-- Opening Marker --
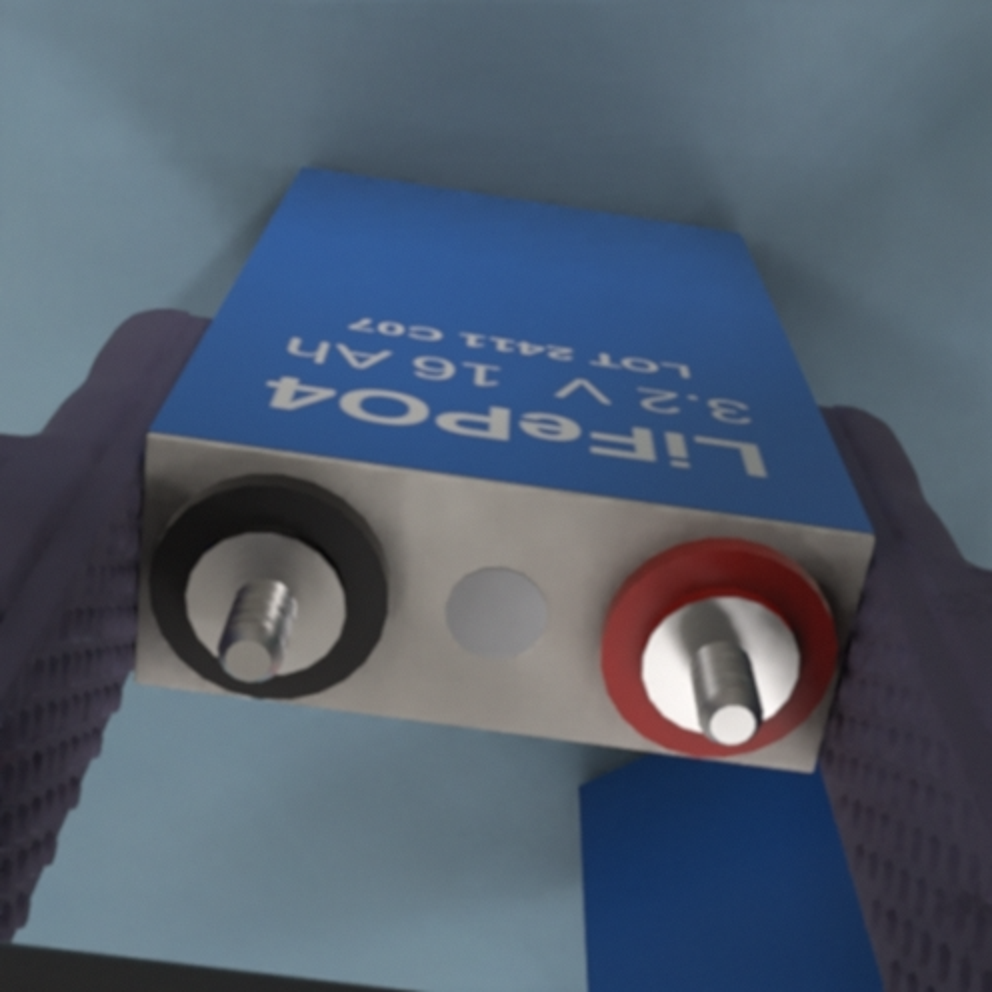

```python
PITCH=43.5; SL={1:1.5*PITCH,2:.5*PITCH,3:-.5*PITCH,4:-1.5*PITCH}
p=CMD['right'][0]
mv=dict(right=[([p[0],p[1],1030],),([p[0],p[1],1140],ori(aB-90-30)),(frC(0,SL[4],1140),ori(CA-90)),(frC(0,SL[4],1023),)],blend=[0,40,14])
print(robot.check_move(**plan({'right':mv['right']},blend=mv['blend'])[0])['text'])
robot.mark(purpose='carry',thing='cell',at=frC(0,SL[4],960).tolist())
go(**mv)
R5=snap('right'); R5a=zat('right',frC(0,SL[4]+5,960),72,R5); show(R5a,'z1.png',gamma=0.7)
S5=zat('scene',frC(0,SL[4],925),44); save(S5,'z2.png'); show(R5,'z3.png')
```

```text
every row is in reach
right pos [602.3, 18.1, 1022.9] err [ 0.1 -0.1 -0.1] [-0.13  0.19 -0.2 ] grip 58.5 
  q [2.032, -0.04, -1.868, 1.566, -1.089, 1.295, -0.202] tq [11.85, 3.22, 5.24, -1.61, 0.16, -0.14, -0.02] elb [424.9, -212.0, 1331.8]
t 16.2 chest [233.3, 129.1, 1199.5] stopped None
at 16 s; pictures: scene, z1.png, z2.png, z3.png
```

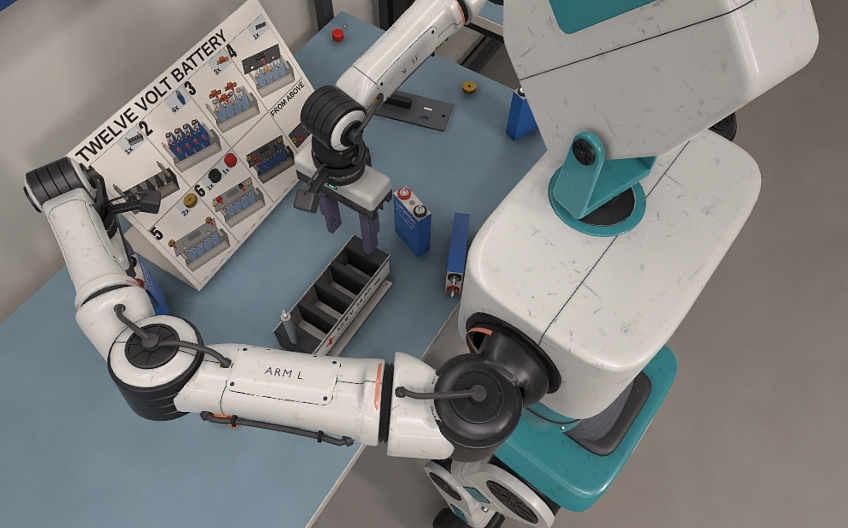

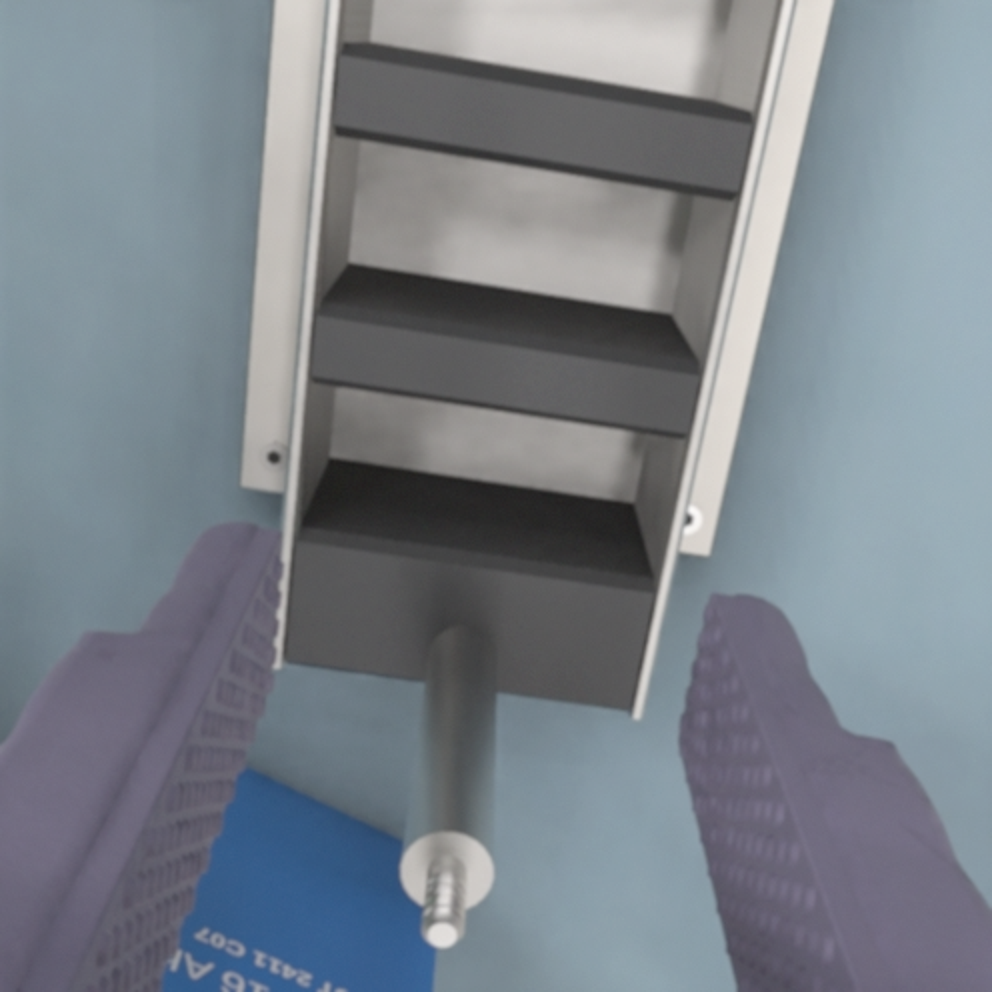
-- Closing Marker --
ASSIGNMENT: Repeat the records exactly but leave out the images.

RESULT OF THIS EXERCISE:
```python
PITCH=43.5; SL={1:1.5*PITCH,2:.5*PITCH,3:-.5*PITCH,4:-1.5*PITCH}
p=CMD['right'][0]
mv=dict(right=[([p[0],p[1],1030],),([p[0],p[1],1140],ori(aB-90-30)),(frC(0,SL[4],1140),ori(CA-90)),(frC(0,SL[4],1023),)],blend=[0,40,14])
print(robot.check_move(**plan({'right':mv['right']},blend=mv['blend'])[0])['text'])
robot.mark(purpose='carry',thing='cell',at=frC(0,SL[4],960).tolist())
go(**mv)
R5=snap('right'); R5a=zat('right',frC(0,SL[4]+5,960),72,R5); show(R5a,'z1.png',gamma=0.7)
S5=zat('scene',frC(0,SL[4],925),44); save(S5,'z2.png'); show(R5,'z3.png')
```

```text
every row is in reach
right pos [602.3, 18.1, 1022.9] err [ 0.1 -0.1 -0.1] [-0.13  0.19 -0.2 ] grip 58.5 
  q [2.032, -0.04, -1.868, 1.566, -1.089, 1.295, -0.202] tq [11.85, 3.22, 5.24, -1.61, 0.16, -0.14, -0.02] elb [424.9, -212.0, 1331.8]
t 16.2 chest [233.3, 129.1, 1199.5] stopped None
at 16 s; pictures: scene, z1.png, z2.png, z3.png
```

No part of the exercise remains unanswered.